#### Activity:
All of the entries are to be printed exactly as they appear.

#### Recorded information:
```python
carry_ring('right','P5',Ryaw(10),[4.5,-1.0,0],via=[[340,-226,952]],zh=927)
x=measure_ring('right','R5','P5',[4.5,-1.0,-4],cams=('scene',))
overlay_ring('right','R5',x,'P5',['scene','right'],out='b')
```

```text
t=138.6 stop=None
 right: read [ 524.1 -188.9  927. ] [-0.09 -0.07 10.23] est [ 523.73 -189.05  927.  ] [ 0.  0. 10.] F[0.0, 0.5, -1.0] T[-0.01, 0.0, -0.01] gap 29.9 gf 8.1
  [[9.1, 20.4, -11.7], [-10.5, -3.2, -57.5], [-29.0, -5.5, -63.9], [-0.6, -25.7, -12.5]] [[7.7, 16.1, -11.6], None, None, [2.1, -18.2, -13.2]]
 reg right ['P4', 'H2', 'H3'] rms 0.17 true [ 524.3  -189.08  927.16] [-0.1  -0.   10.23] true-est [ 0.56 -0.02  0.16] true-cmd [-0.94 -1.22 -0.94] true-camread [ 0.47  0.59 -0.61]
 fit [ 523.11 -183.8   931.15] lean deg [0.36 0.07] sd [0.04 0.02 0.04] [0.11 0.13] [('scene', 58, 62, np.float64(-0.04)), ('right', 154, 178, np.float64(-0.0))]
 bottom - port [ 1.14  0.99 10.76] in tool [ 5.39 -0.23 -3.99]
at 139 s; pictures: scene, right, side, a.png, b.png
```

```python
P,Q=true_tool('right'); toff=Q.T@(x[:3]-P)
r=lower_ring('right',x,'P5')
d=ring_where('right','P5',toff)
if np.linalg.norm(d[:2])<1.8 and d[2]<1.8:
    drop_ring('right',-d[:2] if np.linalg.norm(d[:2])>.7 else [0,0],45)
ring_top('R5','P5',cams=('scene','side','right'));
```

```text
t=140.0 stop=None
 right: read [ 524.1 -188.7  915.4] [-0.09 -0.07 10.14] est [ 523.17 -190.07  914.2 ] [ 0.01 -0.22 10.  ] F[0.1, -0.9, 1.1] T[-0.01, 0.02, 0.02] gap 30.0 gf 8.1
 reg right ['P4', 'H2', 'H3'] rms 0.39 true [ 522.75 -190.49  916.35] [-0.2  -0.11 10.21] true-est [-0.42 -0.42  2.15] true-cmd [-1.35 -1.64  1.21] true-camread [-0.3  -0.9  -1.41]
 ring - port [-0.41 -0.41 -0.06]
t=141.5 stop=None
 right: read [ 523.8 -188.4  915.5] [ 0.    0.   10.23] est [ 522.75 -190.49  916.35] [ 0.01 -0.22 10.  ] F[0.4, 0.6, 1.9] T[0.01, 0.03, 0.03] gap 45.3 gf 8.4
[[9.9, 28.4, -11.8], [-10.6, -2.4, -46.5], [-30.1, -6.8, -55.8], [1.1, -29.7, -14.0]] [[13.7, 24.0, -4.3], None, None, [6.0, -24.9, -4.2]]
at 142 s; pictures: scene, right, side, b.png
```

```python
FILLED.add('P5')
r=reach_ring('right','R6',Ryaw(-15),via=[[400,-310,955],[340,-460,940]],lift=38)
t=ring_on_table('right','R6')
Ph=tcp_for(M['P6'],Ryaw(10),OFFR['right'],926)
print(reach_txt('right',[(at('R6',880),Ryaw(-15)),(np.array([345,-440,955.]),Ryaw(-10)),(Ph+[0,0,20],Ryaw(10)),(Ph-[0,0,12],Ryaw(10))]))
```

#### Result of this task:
```python
carry_ring('right','P5',Ryaw(10),[4.5,-1.0,0],via=[[340,-226,952]],zh=927)
x=measure_ring('right','R5','P5',[4.5,-1.0,-4],cams=('scene',))
overlay_ring('right','R5',x,'P5',['scene','right'],out='b')
```

```text
t=138.6 stop=None
 right: read [ 524.1 -188.9  927. ] [-0.09 -0.07 10.23] est [ 523.73 -189.05  927.  ] [ 0.  0. 10.] F[0.0, 0.5, -1.0] T[-0.01, 0.0, -0.01] gap 29.9 gf 8.1
  [[9.1, 20.4, -11.7], [-10.5, -3.2, -57.5], [-29.0, -5.5, -63.9], [-0.6, -25.7, -12.5]] [[7.7, 16.1, -11.6], None, None, [2.1, -18.2, -13.2]]
 reg right ['P4', 'H2', 'H3'] rms 0.17 true [ 524.3  -189.08  927.16] [-0.1  -0.   10.23] true-est [ 0.56 -0.02  0.16] true-cmd [-0.94 -1.22 -0.94] true-camread [ 0.47  0.59 -0.61]
 fit [ 523.11 -183.8   931.15] lean deg [0.36 0.07] sd [0.04 0.02 0.04] [0.11 0.13] [('scene', 58, 62, np.float64(-0.04)), ('right', 154, 178, np.float64(-0.0))]
 bottom - port [ 1.14  0.99 10.76] in tool [ 5.39 -0.23 -3.99]
at 139 s; pictures: scene, right, side, a.png, b.png
```

```python
P,Q=true_tool('right'); toff=Q.T@(x[:3]-P)
r=lower_ring('right',x,'P5')
d=ring_where('right','P5',toff)
if np.linalg.norm(d[:2])<1.8 and d[2]<1.8:
    drop_ring('right',-d[:2] if np.linalg.norm(d[:2])>.7 else [0,0],45)
ring_top('R5','P5',cams=('scene','side','right'));
```

```text
t=140.0 stop=None
 right: read [ 524.1 -188.7  915.4] [-0.09 -0.07 10.14] est [ 523.17 -190.07  914.2 ] [ 0.01 -0.22 10.  ] F[0.1, -0.9, 1.1] T[-0.01, 0.02, 0.02] gap 30.0 gf 8.1
 reg right ['P4', 'H2', 'H3'] rms 0.39 true [ 522.75 -190.49  916.35] [-0.2  -0.11 10.21] true-est [-0.42 -0.42  2.15] true-cmd [-1.35 -1.64  1.21] true-camread [-0.3  -0.9  -1.41]
 ring - port [-0.41 -0.41 -0.06]
t=141.5 stop=None
 right: read [ 523.8 -188.4  915.5] [ 0.    0.   10.23] est [ 522.75 -190.49  916.35] [ 0.01 -0.22 10.  ] F[0.4, 0.6, 1.9] T[0.01, 0.03, 0.03] gap 45.3 gf 8.4
[[9.9, 28.4, -11.8], [-10.6, -2.4, -46.5], [-30.1, -6.8, -55.8], [1.1, -29.7, -14.0]] [[13.7, 24.0, -4.3], None, None, [6.0, -24.9, -4.2]]
at 142 s; pictures: scene, right, side, b.png
```

```python
FILLED.add('P5')
r=reach_ring('right','R6',Ryaw(-15),via=[[400,-310,955],[340,-460,940]],lift=38)
t=ring_on_table('right','R6')
Ph=tcp_for(M['P6'],Ryaw(10),OFFR['right'],926)
print(reach_txt('right',[(at('R6',880),Ryaw(-15)),(np.array([345,-440,955.]),Ryaw(-10)),(Ph+[0,0,20],Ryaw(10)),(Ph-[0,0,12],Ryaw(10))]))
```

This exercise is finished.